EL MUNDO › OPINION
› Por Agustín Lewit *
Finalmente, tras meses de entreveros legales y muchas especulaciones, Juan Manuel Santos puso la firma que consagró la destitución del alcalde de Bogotá, Gustavo Petro (foto), haciendo lugar a la sentencia del procurador Alejandro Ordóñez y omitiendo las medidas cautelares impuestas por la Corte Interamericana de Derechos Humanos, por considerarlas no vinculantes. De esa manera –cálculos políticos mediante–, el mandatario colombiano dio la puntada final a un proceso que articuló intereses de varios sectores enemigos del ahora ex alcalde.
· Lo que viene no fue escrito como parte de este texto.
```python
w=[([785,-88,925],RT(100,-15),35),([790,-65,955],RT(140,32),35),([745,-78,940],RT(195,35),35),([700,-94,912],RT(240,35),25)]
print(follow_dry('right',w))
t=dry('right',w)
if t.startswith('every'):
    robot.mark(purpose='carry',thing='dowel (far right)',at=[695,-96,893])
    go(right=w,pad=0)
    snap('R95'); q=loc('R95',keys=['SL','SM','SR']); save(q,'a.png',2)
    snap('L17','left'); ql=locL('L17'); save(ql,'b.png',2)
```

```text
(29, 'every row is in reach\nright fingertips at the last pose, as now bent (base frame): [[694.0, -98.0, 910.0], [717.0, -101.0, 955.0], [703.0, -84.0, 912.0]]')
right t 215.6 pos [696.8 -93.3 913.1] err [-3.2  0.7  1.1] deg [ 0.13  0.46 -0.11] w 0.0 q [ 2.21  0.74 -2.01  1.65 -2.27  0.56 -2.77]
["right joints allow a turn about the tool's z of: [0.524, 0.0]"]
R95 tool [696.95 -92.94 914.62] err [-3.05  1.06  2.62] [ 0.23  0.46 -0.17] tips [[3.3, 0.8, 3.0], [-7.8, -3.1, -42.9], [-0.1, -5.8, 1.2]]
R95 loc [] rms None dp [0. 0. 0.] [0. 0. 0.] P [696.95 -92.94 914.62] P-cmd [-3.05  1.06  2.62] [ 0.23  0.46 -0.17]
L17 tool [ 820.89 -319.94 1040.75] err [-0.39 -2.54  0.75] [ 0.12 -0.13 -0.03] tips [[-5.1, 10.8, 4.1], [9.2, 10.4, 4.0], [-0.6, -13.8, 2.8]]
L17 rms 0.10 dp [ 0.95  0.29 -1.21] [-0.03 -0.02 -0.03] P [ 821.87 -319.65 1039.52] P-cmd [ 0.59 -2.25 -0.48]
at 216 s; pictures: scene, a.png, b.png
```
Algunos elementos de la biografía política de Petro son ineludibles para contextualizar su destitución. En principio, el suyo es –o era– uno de los pocos casos en Colombia de migración exitosa de la lucha armada a la actividad política. Formó parte del M-19, un grupo insurgente nacido en los setenta que devino luego en movimiento político de izquierda, para finalmente desaparecer años después. Muchos de sus miembros se sumaron más tarde a la coalición progresista Polo Democrático Alternativo. No sólo Petro fue uno de ellos, sino también representó a dicha fuerza política en las elecciones de 2010, de las cuales Santos resultó presidente. Un tiempo antes, durante el gobierno de Alvaro Uribe, Petro fue senador y desde allí realizó sólidas denuncias contra el entonces presidente colombiano, desnudando sus conexiones con grupos paramilitares. Durante su senaduría, formuló además acusaciones contra diversos actos de corrupción al interior del Estado y fue electo por sus pares como el “mejor congresista de la década”.
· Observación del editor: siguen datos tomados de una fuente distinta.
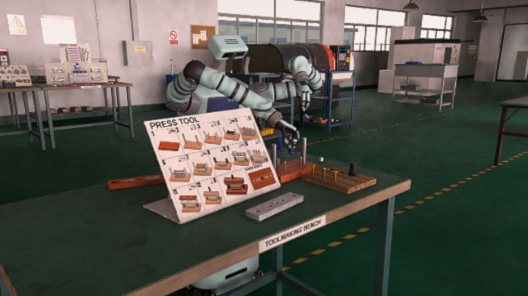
El proceso culminó con su separación del cargo y una inhabilitación por quince años para ejercer la función pública. Se lo acusa de haber violado el principio de libre empresa, al traspasar el servicio de recolección de basura del ámbito privado al público, generando altos costos para la gestión bogotana. Sin embargo, la condena es a todas luces desmedida –máxime en un país que no se caracteriza por un Estado impoluto–, lo que hace suponer que, con su destitución, Petro está pagando, además, algunas antiguas facturas.
Sumado a ello, el conflicto puntual de la basura fue aprovechado estratégicamente para atacar un proyecto de gestión con numerosos avances sociales y con una promisoria proyección nacional. En efecto, no son pocos quienes sienten que la destitución del ex alcalde de Bogotá les sacó un problema de encima, incluido el propio Santos, quien saca cuentas pensando en la reelección.
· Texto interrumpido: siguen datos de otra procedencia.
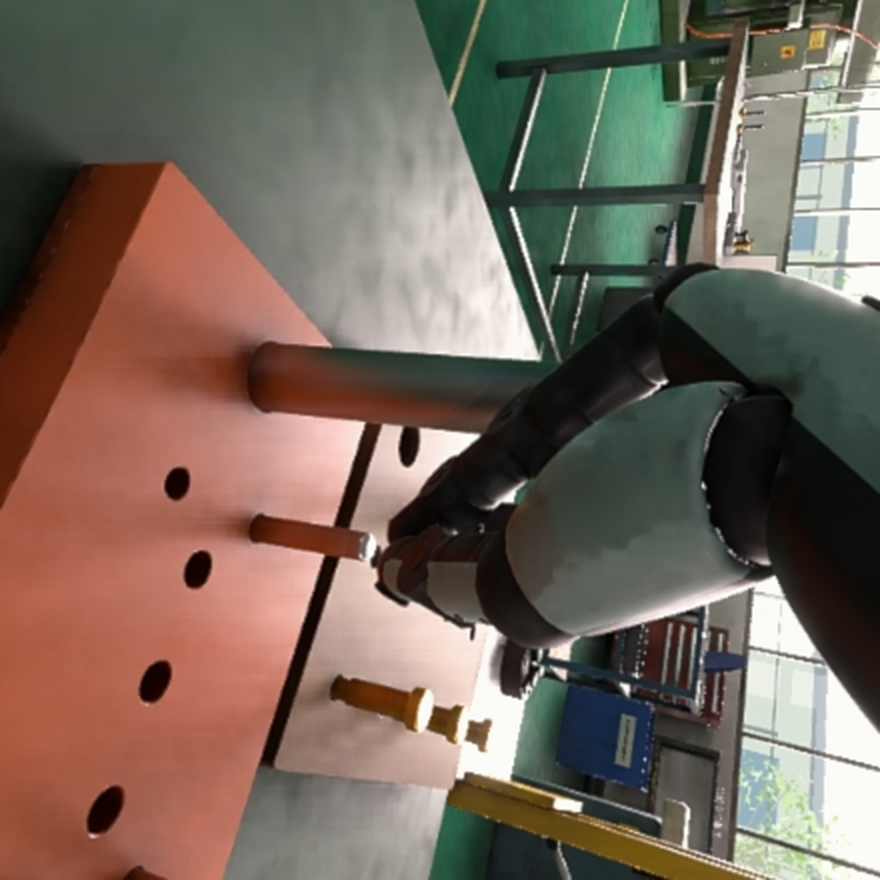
En otro sentido, el ataque institucional a Petro se inscribe en una larga lista de agresiones de diverso tipo a representantes de la izquierda colombiana –el más relevante, quizás, el de la ex senadora Piedad Córdoba, destituida por el mismo procurador–, poniendo en evidencia la falta de garantías que sufre cualquier alternativa progresista en dicho país.
No es un dato menor, además, que esta destitución se dé en pleno proceso de negociación del gobierno colombiano con las FARC. Uno de los principales ejes de resolución de ese prolongado conflicto es la incorporación de la insurgencia armada a la vida política colombiana. Sin embargo, resulta paradójico que el Estado colombiano invite a los grupos armados a sumarse a una democracia que muestra serias dificultades para incluir alternativas no conservadoras.
En términos más generales, y quizás allí radique la verdadera gravedad del asunto, lo sucedido con Petro –tal como ocurrió hace algunos años en Paraguay con Lugo o en Honduras con Zelaya– es una muestra más de las trampas que anidan en muchos de los sistemas democráticos de nuestra región, donde la voluntad popular de la mayoría puede ser torcida con algunos artilugios legales y la voluntad de un par de funcionarios.
* Politólogo (UBA), periodista de Nodal.